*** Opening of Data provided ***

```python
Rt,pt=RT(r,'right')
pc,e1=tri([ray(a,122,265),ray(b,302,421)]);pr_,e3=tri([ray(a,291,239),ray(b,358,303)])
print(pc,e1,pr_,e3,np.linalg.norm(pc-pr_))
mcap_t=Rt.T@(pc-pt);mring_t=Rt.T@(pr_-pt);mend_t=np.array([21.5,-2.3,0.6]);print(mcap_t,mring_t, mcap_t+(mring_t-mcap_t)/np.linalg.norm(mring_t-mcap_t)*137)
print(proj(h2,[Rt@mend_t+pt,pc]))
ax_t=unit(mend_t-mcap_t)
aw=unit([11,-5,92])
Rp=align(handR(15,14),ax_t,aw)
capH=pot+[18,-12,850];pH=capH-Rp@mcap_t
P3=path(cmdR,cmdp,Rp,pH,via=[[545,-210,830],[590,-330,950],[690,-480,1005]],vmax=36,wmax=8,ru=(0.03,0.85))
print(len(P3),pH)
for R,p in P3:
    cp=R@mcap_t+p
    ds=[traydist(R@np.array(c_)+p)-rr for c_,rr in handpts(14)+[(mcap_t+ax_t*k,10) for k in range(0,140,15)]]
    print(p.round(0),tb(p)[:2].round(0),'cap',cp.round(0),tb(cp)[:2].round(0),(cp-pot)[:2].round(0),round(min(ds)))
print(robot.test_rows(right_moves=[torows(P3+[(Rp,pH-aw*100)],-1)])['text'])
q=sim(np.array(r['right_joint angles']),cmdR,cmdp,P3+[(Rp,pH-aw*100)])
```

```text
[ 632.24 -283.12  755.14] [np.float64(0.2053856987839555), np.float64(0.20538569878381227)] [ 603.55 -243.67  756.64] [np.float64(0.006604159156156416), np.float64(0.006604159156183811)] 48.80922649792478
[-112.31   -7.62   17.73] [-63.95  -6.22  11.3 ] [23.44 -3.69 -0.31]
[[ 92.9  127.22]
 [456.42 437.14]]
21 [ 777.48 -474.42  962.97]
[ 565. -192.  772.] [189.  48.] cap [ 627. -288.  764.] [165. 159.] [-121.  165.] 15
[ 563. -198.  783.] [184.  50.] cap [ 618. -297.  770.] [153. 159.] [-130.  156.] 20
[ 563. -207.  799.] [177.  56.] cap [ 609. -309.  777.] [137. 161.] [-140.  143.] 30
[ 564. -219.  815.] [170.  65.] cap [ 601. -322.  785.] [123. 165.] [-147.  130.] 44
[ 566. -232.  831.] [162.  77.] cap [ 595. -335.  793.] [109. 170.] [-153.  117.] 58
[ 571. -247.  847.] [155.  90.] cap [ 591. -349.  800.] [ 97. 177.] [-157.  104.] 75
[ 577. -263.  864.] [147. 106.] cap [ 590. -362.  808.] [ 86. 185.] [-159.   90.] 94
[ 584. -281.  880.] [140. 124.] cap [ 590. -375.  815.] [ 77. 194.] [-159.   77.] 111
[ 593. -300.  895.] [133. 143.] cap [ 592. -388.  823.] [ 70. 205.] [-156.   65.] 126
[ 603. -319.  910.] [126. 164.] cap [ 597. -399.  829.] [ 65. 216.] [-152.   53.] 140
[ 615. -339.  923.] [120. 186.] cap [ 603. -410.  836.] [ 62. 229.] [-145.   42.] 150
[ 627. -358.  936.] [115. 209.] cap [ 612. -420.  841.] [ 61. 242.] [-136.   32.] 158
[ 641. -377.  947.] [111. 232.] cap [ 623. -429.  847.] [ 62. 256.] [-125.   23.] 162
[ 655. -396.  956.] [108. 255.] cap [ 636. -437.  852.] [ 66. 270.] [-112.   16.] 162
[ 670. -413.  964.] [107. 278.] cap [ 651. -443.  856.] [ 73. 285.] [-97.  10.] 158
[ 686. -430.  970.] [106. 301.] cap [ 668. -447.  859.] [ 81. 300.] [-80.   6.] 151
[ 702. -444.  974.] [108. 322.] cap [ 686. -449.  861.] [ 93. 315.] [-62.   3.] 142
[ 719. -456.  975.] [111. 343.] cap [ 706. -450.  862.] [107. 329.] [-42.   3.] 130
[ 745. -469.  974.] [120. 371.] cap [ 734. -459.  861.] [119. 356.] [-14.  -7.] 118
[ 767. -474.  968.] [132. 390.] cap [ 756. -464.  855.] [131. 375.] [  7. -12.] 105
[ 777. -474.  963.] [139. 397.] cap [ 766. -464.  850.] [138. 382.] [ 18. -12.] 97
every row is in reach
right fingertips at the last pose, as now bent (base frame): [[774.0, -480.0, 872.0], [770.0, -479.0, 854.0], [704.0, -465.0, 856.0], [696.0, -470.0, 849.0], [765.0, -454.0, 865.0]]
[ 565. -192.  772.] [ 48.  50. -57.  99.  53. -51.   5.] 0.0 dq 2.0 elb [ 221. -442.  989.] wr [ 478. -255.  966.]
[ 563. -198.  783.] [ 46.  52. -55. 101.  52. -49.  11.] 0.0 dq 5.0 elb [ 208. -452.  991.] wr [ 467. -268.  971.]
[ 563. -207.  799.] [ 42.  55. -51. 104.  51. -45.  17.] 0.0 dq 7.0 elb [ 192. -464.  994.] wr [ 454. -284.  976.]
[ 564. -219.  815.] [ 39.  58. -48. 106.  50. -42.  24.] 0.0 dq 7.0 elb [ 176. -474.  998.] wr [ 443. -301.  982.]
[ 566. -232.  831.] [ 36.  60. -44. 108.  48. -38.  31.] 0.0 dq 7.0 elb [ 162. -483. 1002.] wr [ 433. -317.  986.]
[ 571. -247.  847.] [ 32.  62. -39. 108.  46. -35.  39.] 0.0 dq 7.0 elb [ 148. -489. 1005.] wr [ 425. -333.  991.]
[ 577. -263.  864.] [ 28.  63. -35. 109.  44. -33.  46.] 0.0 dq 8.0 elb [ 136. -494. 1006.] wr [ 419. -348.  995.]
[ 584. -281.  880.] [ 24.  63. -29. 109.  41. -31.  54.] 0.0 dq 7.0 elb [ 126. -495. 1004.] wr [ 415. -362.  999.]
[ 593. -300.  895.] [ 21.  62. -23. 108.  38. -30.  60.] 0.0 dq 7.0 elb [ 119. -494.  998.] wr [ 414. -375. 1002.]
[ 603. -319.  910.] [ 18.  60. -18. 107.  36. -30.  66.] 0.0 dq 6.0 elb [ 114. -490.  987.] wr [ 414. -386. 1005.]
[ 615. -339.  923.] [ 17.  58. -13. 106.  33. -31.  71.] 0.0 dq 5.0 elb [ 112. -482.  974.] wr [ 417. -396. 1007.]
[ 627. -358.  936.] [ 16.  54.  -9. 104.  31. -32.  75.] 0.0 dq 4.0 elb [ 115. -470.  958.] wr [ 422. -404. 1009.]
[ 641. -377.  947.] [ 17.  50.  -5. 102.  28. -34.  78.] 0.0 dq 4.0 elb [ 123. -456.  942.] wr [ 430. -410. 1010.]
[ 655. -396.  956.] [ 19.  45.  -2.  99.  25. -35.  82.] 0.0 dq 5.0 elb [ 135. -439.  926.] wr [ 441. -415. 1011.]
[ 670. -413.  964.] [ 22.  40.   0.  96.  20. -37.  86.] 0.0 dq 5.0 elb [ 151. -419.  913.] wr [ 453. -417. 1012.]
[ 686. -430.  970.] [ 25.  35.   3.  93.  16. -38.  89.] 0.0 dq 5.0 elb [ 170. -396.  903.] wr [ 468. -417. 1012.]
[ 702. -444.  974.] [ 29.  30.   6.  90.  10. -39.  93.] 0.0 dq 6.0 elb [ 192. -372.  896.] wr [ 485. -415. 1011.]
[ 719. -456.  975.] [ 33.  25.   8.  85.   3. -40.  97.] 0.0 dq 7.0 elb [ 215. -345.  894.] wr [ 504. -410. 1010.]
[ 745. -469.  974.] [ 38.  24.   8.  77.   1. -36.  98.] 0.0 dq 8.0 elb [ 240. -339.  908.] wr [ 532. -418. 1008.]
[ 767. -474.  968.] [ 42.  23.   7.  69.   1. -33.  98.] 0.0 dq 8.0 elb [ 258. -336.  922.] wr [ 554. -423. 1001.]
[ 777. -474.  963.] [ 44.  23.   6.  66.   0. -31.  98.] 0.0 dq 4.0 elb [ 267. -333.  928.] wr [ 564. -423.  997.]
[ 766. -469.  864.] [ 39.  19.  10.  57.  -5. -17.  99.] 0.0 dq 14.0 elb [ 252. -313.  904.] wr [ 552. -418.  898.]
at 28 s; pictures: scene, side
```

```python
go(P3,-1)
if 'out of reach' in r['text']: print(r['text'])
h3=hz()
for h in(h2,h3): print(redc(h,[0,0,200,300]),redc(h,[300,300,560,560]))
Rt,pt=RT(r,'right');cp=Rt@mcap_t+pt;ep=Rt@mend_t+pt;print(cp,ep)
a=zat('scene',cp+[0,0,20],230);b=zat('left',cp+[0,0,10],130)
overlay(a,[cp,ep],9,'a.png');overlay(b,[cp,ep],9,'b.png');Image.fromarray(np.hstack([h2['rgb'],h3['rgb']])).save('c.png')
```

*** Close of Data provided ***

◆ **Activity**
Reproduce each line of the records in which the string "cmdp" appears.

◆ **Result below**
P3=path(cmdR,cmdp,Rp,pH,via=[[545,-210,830],[590,-330,950],[690,-480,1005]],vmax=36,wmax=8,ru=(0.03,0.85))
q=sim(np.array(r['right_joint angles']),cmdR,cmdp,P3+[(Rp,pH-aw*100)])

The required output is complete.